Korean name
- Hangul: 신련포역
- Hanja: 新蓮浦驛
- Revised Romanization: Sinnyeonpo-yeok
- McCune–Reischauer: Sillyŏnp'o-yŏk

General information
- Location: Sil-li, Sunch'ŏn-si, South P'yŏngan North Korea
- Coordinates: 39°26′25″N 125°58′02″E﻿ / ﻿39.4403°N 125.9672°E
- Owner: Korean State Railway
- Lines: P'yŏngra Line Taegŏn Line

History
- Opened: 1 October 1929
- Former names: Pongha

Services
| Preceding station | Korean State Railway |  |  | Following station |
| Sunch'ŏn towards P'yŏngyang |  | P'yŏngra Line |  | Ŭnsan towards Rajin |
| Terminus |  | Taegŏn Line |  | Taegŏn towards Pongch'ang |

Location

= Sillyonpo station =

Railway station in North Korea

Sillyŏnp'o station is a railway station in Sil-li, Sunch'ŏn city, South P'yŏngan province, North Korea, on the P'yŏngra Line of the Korean State Railway.

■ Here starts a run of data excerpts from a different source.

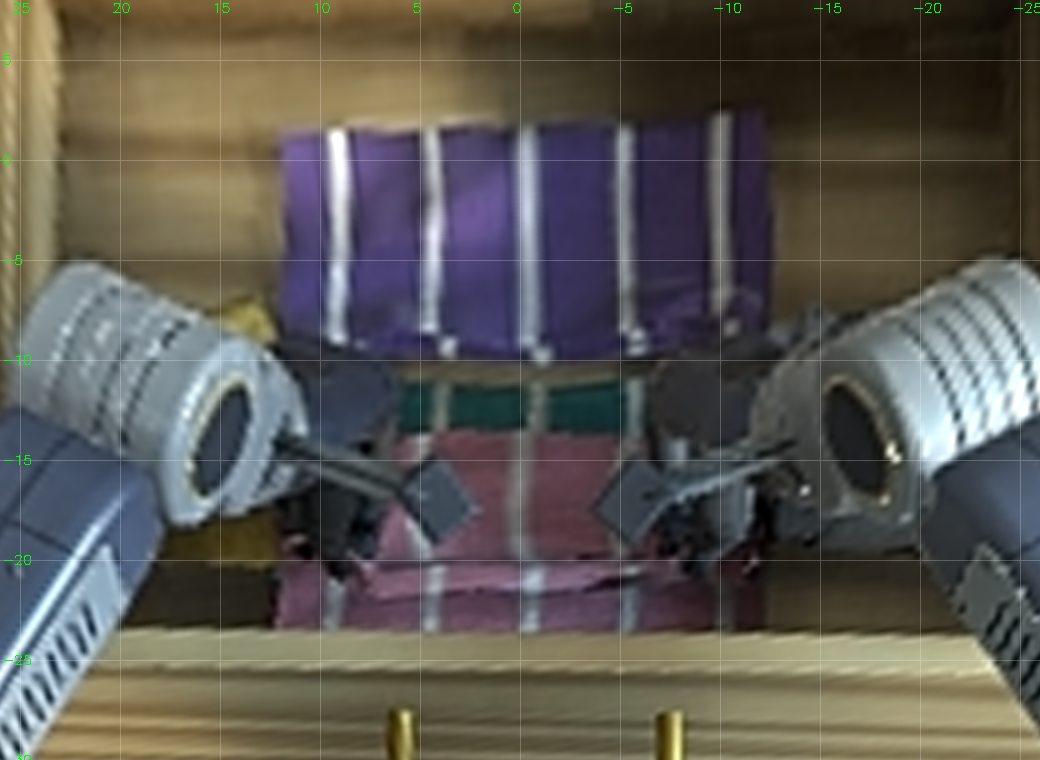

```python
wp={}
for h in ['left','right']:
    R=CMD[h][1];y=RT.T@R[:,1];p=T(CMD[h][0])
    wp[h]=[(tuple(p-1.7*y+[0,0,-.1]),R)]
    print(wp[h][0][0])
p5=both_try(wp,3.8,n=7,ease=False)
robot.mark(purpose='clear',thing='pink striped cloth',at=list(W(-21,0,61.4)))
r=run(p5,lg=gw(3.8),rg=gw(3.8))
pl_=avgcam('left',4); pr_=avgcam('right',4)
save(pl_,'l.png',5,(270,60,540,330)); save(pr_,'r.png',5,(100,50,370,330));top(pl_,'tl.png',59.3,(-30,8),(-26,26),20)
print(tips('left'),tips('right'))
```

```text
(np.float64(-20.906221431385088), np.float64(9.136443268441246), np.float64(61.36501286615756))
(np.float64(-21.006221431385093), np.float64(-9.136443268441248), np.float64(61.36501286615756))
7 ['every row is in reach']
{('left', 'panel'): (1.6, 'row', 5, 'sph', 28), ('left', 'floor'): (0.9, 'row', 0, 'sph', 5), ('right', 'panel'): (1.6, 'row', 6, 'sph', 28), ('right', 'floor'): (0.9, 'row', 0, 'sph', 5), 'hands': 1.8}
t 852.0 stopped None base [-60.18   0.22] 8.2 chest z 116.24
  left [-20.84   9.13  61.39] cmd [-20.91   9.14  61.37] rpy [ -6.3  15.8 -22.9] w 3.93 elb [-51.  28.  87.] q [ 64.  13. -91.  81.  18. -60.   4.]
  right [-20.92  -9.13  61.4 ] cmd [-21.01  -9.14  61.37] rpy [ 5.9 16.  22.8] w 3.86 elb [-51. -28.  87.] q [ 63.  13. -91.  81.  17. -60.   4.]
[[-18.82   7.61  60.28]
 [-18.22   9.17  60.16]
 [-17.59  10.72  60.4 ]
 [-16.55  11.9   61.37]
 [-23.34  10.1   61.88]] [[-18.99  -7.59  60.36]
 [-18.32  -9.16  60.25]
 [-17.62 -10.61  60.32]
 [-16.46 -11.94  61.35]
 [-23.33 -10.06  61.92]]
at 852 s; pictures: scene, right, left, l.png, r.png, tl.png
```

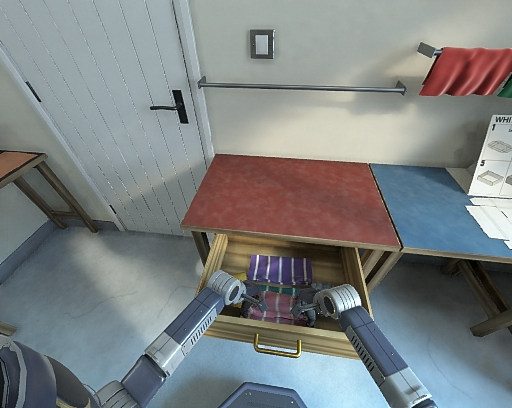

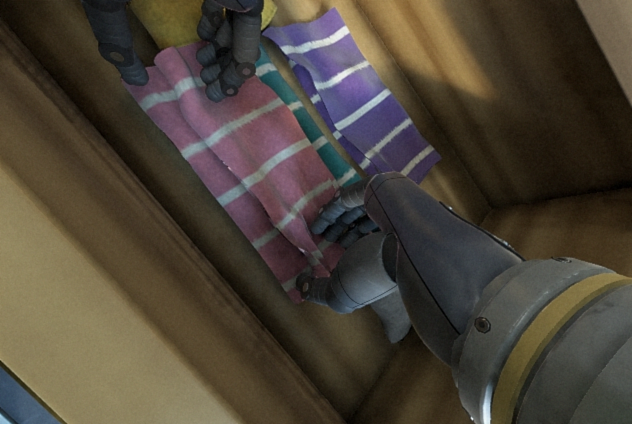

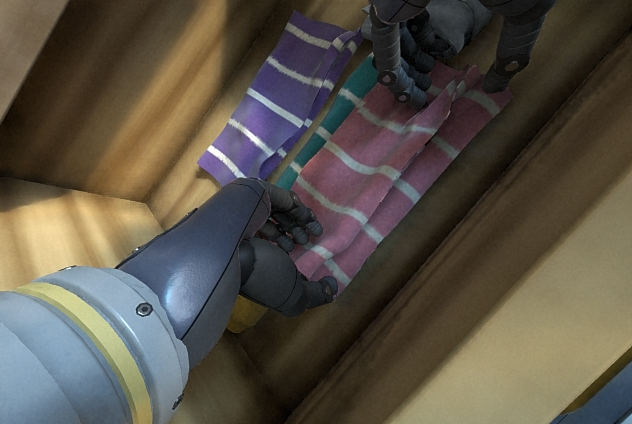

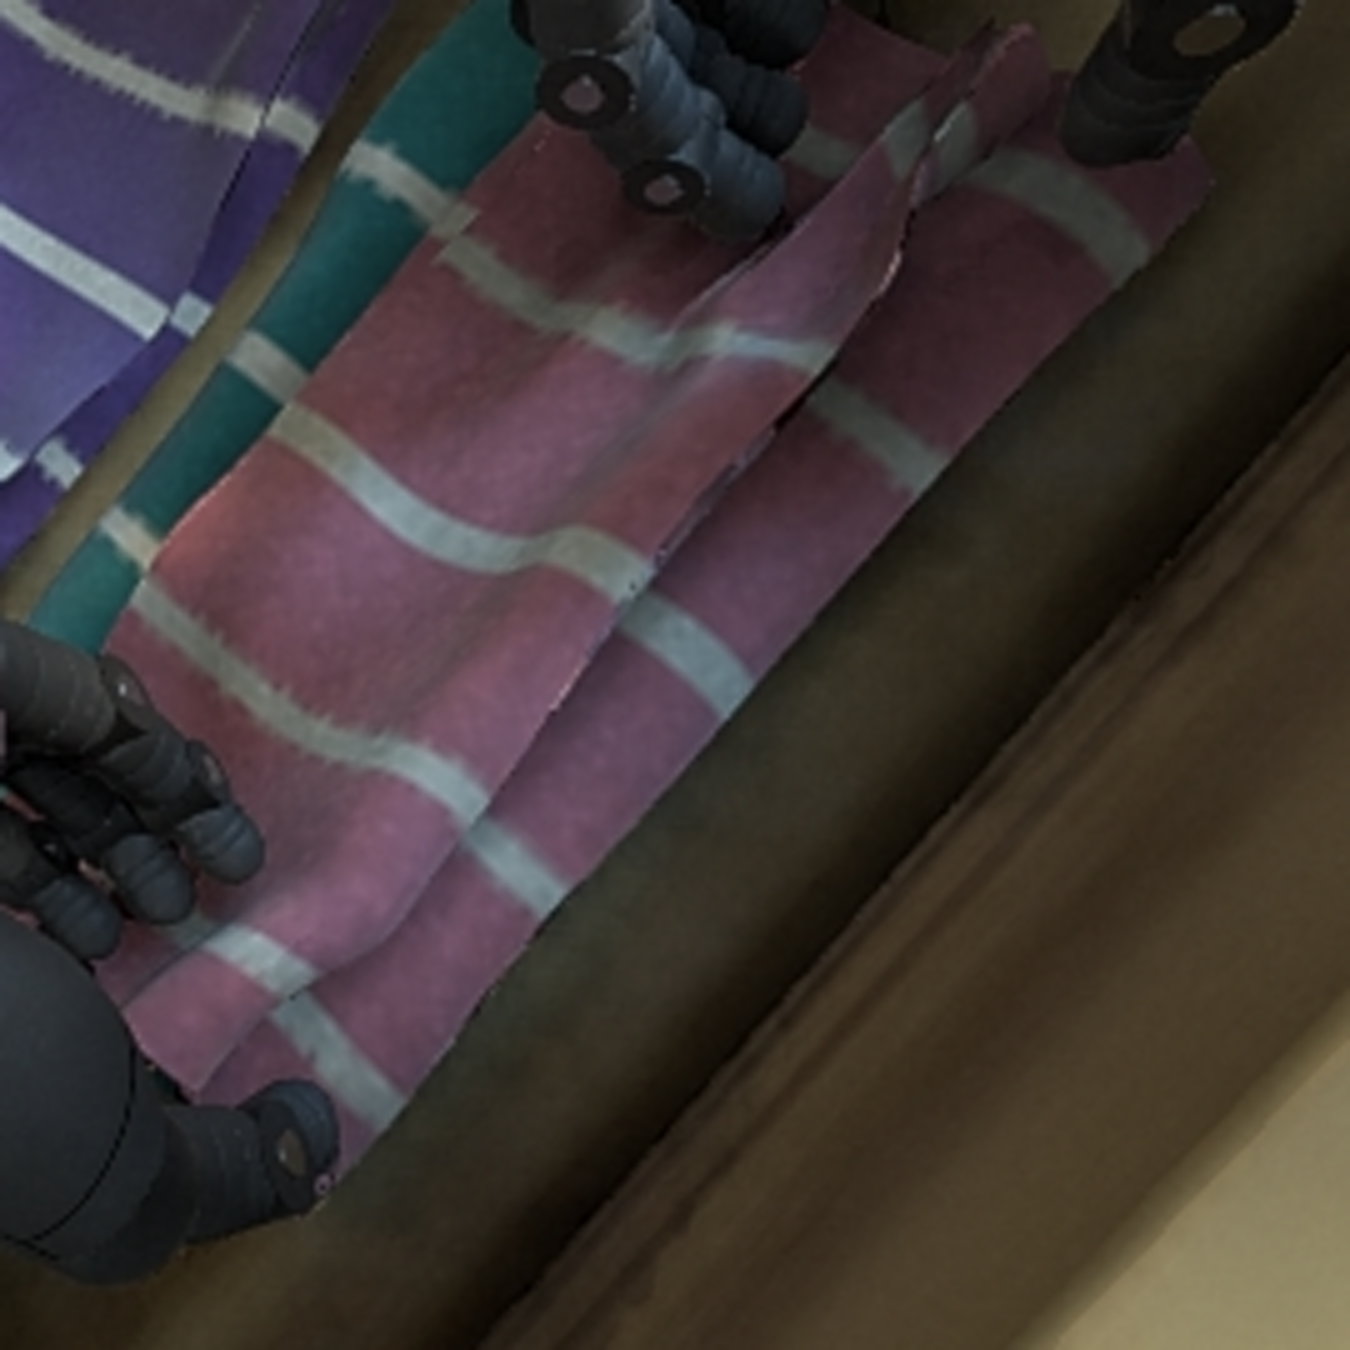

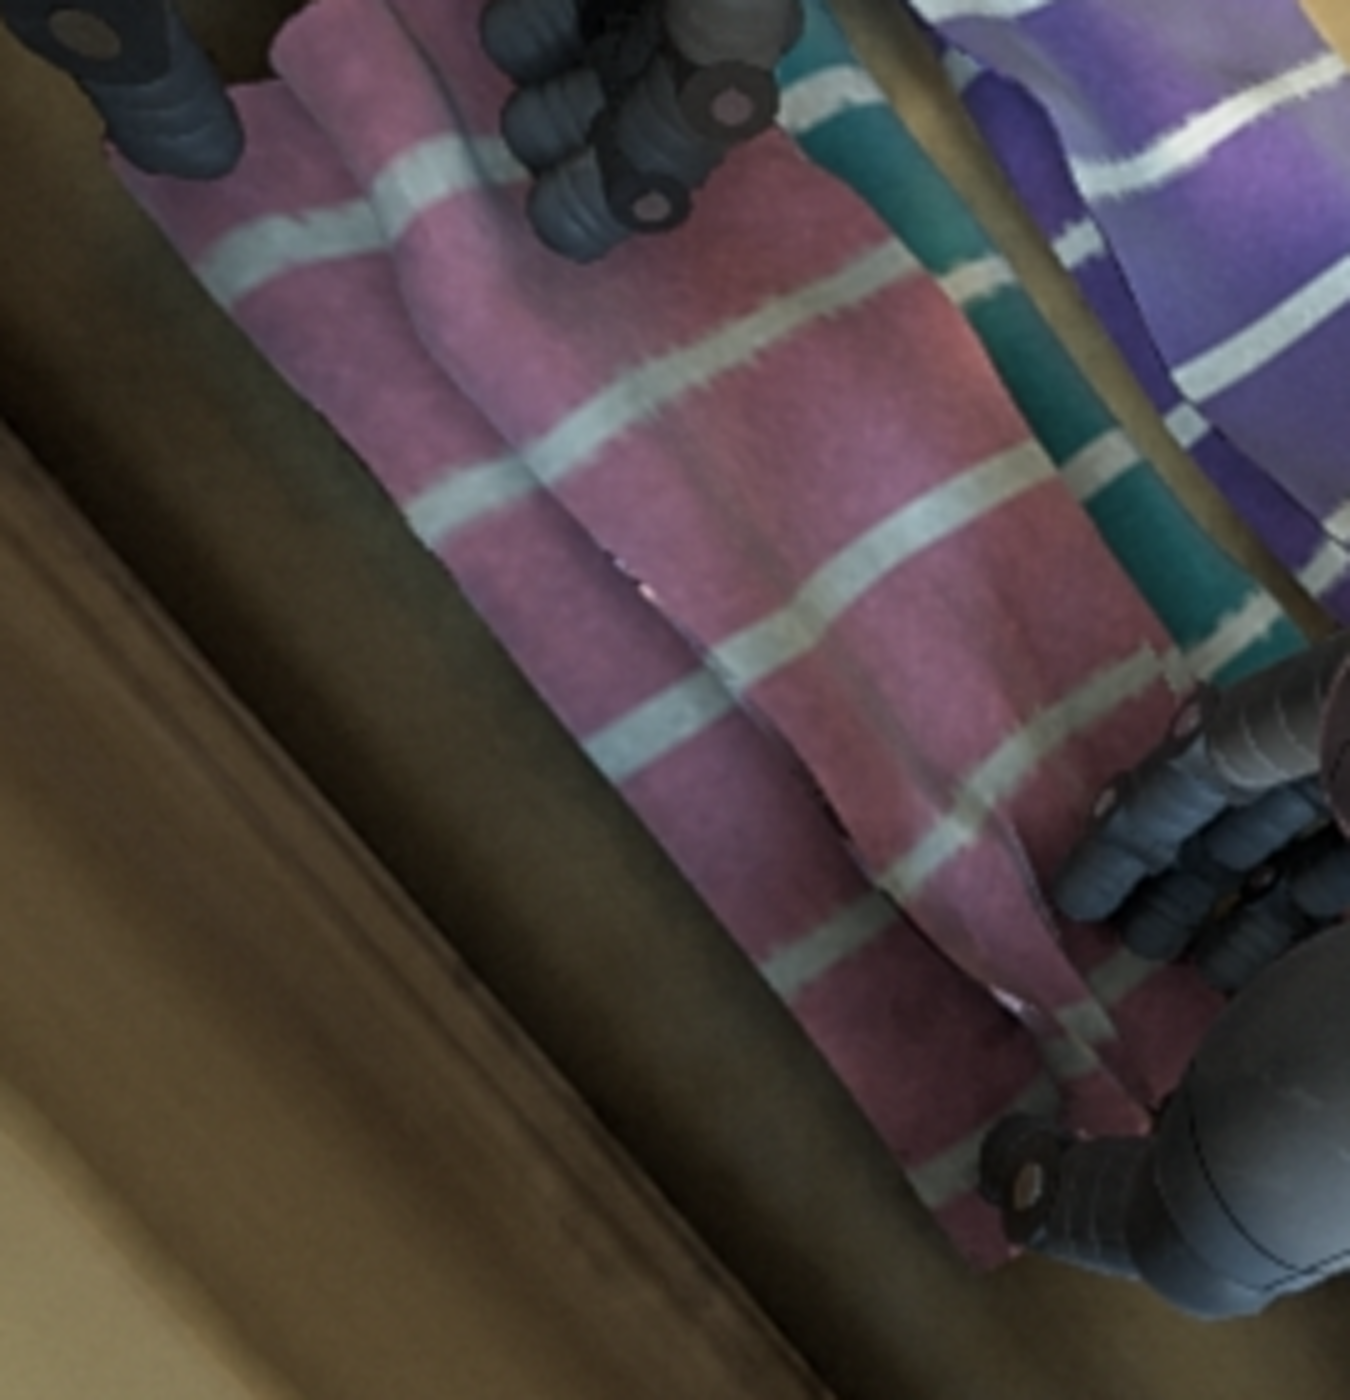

It is also the starting point of the Taegŏn Line to Oedong via Taegŏn, where it connects to the Ŭnsan Line.

It was originally opened by the Chosen Government Railway on 1 October 1929 as Pongha station, as part of the second extension of the P'yŏngwŏn Line. It received its current name after the establishment of the DPRK.